The purple pantry on a post sits next to a busy street near downtown Dayton. Inside are cereal, saltines, pasta sauce and cream of chicken soup.
“Take food if you need it,” a sign on the pantry reads. To some people, it’s the difference between eating or not.
The pantries on a post are part of a community service project by a group of Wright State University graduate students in partnership with Good Neighbor House. The team of seven Master of Business Administration students arranged the installation of five pantries in and around Dayton.
“It’s been fantastic,” said Tim McClain, an MBA student from Lewisburg. “A ton of people will leave notes, just saying how grateful they are and how appreciative they are having these things in the area. They just pick up a box of spaghetti or something and they’ve got food for the night. It’s been really good in the areas they’ve been installed in.”
The food pantries are part of a national movement called “Give What You Can, and Take What You Need.”
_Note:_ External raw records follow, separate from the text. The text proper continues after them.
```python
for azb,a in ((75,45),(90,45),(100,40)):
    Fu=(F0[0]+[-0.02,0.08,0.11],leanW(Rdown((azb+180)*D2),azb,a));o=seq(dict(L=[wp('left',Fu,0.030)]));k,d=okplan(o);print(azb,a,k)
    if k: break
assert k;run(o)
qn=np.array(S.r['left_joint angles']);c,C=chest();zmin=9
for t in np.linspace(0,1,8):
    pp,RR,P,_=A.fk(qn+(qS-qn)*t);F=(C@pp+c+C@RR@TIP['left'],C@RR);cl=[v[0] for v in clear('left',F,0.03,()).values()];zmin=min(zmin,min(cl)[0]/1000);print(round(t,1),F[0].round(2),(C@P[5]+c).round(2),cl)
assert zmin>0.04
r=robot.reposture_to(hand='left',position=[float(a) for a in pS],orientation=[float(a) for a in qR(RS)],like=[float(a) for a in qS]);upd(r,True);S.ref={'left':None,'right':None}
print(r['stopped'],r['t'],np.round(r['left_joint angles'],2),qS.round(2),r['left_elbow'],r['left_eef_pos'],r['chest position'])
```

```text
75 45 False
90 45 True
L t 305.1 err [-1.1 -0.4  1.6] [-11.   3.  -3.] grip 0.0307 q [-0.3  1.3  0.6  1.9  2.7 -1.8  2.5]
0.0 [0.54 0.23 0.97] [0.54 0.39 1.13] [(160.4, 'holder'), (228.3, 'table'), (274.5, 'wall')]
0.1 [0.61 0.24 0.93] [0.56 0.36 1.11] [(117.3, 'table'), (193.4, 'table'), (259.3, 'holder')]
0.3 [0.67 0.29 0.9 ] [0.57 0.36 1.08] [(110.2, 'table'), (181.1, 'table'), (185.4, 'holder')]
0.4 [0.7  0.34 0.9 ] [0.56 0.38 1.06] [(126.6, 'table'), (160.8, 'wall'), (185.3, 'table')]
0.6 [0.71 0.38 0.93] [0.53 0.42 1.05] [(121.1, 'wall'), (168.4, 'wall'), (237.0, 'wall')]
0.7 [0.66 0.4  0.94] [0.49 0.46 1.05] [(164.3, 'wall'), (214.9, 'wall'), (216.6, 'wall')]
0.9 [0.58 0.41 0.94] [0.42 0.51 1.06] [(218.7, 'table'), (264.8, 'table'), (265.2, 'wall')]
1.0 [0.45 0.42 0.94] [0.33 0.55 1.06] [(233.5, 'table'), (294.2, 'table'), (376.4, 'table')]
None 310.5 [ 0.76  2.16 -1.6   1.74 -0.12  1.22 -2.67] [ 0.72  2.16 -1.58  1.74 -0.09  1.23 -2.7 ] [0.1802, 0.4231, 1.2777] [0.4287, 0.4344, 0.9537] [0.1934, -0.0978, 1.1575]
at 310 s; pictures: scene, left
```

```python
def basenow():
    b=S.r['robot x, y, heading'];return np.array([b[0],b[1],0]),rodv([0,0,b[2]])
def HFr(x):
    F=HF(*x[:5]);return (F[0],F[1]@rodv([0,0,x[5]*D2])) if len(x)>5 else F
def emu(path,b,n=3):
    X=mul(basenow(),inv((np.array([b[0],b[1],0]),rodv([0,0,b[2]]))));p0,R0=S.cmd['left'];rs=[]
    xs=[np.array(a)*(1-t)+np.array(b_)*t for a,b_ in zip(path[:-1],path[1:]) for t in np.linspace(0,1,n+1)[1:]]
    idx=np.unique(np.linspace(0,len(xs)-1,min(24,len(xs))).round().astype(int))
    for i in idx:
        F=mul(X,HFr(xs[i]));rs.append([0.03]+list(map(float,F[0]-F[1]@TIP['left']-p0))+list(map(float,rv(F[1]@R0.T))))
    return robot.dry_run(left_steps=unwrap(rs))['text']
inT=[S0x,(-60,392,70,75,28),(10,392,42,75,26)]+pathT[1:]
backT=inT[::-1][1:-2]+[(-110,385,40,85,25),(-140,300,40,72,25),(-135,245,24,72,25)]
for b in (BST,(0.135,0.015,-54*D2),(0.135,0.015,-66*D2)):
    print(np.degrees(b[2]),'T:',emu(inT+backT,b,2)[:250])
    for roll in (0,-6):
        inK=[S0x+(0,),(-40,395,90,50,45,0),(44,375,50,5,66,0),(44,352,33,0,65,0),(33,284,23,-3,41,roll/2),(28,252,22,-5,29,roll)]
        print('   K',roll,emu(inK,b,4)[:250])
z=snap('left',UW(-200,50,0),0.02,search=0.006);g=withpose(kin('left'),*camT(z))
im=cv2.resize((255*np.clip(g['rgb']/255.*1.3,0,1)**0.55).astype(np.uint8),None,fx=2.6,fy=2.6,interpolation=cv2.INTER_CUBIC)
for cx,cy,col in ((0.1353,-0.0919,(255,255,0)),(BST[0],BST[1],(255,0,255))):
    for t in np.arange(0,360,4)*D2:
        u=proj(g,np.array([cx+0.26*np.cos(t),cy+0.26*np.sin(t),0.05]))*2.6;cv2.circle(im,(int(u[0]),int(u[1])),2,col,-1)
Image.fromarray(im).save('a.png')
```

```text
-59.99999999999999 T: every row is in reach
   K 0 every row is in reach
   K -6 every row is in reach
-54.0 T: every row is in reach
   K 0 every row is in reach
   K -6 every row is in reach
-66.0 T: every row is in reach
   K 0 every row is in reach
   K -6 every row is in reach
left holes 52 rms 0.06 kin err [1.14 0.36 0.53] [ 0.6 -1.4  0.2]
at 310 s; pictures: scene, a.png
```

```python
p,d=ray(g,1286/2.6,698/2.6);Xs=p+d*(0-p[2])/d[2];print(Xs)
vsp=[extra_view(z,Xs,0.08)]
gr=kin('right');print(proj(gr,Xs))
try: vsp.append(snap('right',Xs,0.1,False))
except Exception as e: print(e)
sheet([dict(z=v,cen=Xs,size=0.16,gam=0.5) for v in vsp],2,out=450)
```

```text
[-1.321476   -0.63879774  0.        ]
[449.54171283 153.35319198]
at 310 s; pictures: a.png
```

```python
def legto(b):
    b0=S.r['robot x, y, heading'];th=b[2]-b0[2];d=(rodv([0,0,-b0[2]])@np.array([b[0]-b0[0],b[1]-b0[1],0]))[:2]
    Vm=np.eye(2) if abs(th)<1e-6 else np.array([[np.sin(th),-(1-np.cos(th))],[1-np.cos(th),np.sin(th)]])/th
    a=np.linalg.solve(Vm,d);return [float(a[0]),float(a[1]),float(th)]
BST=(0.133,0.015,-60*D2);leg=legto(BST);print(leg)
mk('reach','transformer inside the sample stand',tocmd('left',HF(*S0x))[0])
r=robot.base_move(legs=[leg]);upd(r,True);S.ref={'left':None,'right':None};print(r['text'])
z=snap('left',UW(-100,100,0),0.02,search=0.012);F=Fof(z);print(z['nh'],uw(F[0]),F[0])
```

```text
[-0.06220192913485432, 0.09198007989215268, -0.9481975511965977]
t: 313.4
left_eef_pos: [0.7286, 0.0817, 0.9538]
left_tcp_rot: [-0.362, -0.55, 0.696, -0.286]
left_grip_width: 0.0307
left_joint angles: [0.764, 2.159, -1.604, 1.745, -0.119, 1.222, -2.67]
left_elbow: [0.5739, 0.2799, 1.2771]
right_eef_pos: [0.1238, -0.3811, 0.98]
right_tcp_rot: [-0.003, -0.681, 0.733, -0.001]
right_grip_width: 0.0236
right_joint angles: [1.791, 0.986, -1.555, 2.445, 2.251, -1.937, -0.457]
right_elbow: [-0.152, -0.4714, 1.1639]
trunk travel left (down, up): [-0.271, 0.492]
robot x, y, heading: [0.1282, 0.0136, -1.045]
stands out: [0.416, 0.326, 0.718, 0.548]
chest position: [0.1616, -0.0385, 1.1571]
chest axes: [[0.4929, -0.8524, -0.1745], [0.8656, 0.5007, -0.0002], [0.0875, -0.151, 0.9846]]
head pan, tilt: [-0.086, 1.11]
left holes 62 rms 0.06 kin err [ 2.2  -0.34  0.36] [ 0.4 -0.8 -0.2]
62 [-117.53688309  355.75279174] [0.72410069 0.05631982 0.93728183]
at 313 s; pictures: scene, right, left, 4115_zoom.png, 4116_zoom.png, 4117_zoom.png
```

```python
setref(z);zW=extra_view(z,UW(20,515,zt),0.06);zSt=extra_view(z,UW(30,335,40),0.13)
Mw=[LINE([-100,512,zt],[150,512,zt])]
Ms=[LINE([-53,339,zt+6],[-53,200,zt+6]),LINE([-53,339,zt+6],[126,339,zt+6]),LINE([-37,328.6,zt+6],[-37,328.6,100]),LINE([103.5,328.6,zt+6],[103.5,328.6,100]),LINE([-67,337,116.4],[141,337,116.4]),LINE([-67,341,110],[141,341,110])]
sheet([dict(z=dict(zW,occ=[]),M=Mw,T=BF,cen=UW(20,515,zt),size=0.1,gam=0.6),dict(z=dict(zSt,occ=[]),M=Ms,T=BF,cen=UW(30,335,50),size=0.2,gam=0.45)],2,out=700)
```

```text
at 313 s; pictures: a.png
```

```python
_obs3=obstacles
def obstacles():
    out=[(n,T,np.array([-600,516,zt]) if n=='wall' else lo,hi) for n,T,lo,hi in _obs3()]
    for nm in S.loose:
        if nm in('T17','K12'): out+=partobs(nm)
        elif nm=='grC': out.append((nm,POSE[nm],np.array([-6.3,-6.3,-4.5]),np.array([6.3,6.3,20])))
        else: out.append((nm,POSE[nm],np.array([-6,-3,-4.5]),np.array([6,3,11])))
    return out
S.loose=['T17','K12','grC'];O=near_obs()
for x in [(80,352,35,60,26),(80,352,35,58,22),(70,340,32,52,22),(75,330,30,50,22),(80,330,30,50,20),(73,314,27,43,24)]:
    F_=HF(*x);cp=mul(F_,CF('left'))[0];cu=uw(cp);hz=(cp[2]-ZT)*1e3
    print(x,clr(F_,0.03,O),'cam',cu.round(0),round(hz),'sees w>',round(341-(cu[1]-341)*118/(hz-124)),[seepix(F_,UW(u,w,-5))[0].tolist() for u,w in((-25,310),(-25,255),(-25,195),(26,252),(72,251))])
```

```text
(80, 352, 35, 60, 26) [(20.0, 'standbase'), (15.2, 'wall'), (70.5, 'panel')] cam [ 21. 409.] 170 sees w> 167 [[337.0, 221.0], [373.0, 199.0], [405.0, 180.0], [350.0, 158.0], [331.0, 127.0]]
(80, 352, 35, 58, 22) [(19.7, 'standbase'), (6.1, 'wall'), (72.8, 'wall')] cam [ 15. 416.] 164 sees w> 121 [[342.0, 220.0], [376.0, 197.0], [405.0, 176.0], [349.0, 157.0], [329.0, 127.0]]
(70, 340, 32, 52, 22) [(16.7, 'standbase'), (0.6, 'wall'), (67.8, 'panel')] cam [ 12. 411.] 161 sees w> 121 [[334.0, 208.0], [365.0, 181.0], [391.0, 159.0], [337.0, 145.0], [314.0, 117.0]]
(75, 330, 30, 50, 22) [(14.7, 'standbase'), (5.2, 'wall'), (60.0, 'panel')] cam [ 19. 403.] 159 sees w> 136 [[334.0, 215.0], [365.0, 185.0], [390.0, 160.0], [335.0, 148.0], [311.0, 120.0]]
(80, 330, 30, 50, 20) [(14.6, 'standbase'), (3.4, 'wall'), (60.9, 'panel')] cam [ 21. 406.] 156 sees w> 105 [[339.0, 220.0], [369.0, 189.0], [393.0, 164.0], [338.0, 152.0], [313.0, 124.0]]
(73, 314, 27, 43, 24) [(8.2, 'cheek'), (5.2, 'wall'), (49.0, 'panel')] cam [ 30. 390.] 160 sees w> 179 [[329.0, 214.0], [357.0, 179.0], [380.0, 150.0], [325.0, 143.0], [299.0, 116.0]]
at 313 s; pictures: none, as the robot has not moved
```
“Anyone can come up to these and put food in it or take food out,” McClain said.
Good Neighbor House keeps the pantries stocked. McClain said that while there is no limit on how much food one person can take, there haven’t been any reported issues of people taking too much food.
The project was part of a capstone class taught by Jesse Maleszewski, instructor of management. The other students on the team were Mouhamad Daaboul, Lillian Ebiem, Bryce Haney, Tyler Liddy, Michael Osborne and Phil Simpson.
McClain is pursuing on an MBA with a concentration in project management and works as a software engineer at Ball Aerospace.
He said the team had made calls around Dayton looking for a project and were referred to Good Neighbor House, a nonprofit that provides food pantry services, clothing and household items to underserved individuals and families.
Good Neighbor House had already installed two pantries and had built five more. The students contacted the office of the mayor and Dayton City Council to identify good areas for the pantries, identified locations and arranged for the installations in April.
The pantries are located next to Good Neighbor House, outside a church near the University of Dayton, downtown next to St. John’s United Church of Christ and outside churches in Riverside and Fairborn.
“Everything I’ve learned over the past few years basically I got to put into this project to show what I can do and prove to myself I can do it,” said McClain.
The students created a business plan and then wrote up a contract that had to be approved by Good Neighbor House. They then created a schedule, identified pantry locations, arranged installations and executed the plan.
“The Wright State MBA Program has been really beneficial to me,” said McClain. “Coming from a computer science background, I wanted to do this so I could learn a lot more about the business side of things so I could progress in my career. And that is absolutely what Wright State has prepared me to do.”